EDWARD KORBER, PhD

Edward Korber works as a licensed clinical neuropsychologist in New York. For the past half century he has provided clinical care, primarily through public service hospital settings, to members of NYC's underserved populations. He is an advocate of life long learning and has earned a number of post doctoral certifications including behavior analysis, psycho-pharmacology, and substance abuse treatment interventions. He has also continued to serve in a number of leadership positions and committees of the American Psychological Association and NYS Psychological Association.

 More importantly, throughout this time, Ed has also worked collaboratively, along with the other self taught artists and volunteers, at the Living Museum located on the grounds of Creedmoor Psychiatric Center in Queens County. His current mantra…

“ there is an artist in each of us who is aware of three basic truths:
 Nothing is perfect
 Nothing is finished 
Nothing lasts forever
... But
 we can also come to learn, to appreciate the beauty in our imperfect world and lives that surround and embrace us.”

Entre Chien et Loup
(ink and pastel chalks on government paper form (8.5" x 11")) 

"Do you know, if only I were a painter I would make a picture”
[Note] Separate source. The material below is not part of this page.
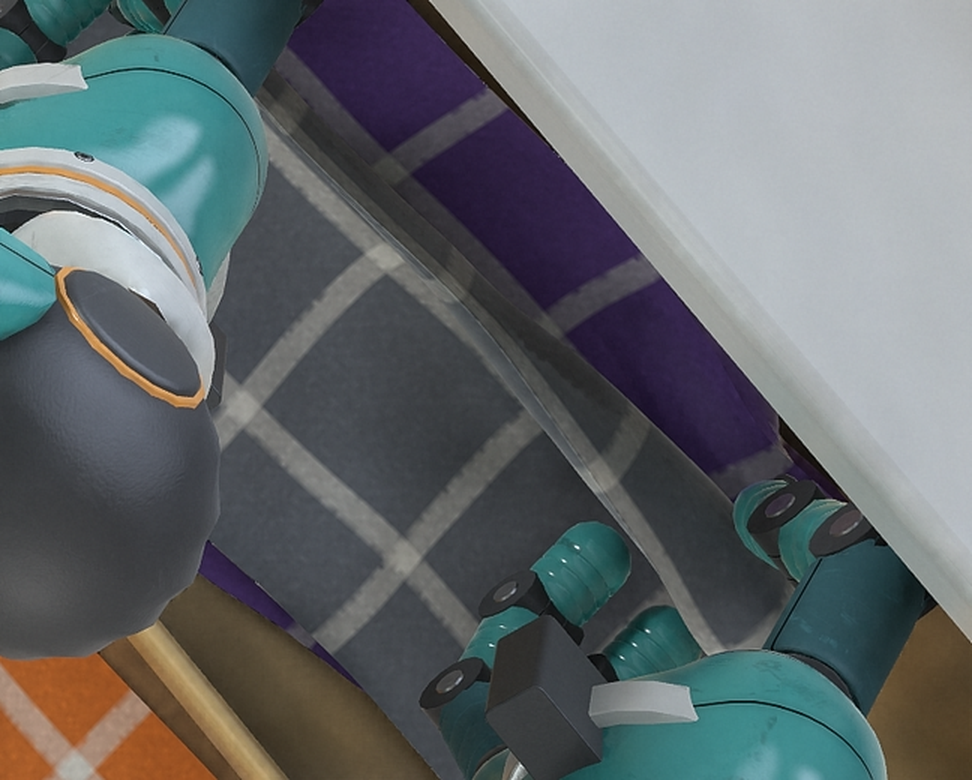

Jung turned these hints from others to practical account and often urged his patients to paint what they had seen in their dreams and fantasies. And when met with the objection:

"But I am not a painter."

His reply and rational to us:

“neither are modern painters-for which very reason modern painting is absolutely free”-and that it is… “not a question of the beautiful, but… of the trouble one takes with the picture… How little my way of painting has to do with ‘art’. To paint what we see before us is a different matter from painting what we see within… we are speaking not of people who have still to prove their social usefulness, but of those who can no longer find significance in their value to society…who have come upon the deeper and more dangerous question of the meaning of their individual lives... It is not a question of art … but of something more… namely the living effect upon the patient himself. The meaning of an individual life, whose importance from the social standpoint is negligible, is here accorded the highest value, and for its sake the patient struggles to give form, however crude and childish, to the inexpressible… why do I encourage patients to express themselves… My purpose is the same… as in my handling of dreams: I wish to produce an effect…in the childish condition, the patient remains in a passive state; but now he begins to play an active part….he puts on paper what has come to him in fantasy… gives it the status of a deliberate act… not only talks about it, but is actually doing something about it. Psychologically… it is one thing for a person to have an interesting conversation with his doctor… quite another… to struggle for hours … with refractory brush and colours… to produce in the end something which, at its face value, is perfectly senseless. Were his fantasy really senseless to him, the effort to paint it would be so irksome that he could scarcely be brought to perform this exercise a second time. But since his fantasy does not seem entirely senseless, busying himself with it increases its effect upon him… to give visible form to the image enforces a study of it in all its parts… its effects can be completely experienced.

The discipline of drawing endows the fantasy with an element of reality, lending it… weight and greater driving power… these crude pictures do produce effects which I must admit, are rather difficult to describe. When a patient has seen once… how he is freed from a wretched state of mind by working at a symbolical picture, he will thenceforward turn to this means of release when things go badly... something invaluable is won, a growth of independence a step toward psychological maturity. “

Yes…Too free ourselves from growth stifling constraints... to come to know ourselves better.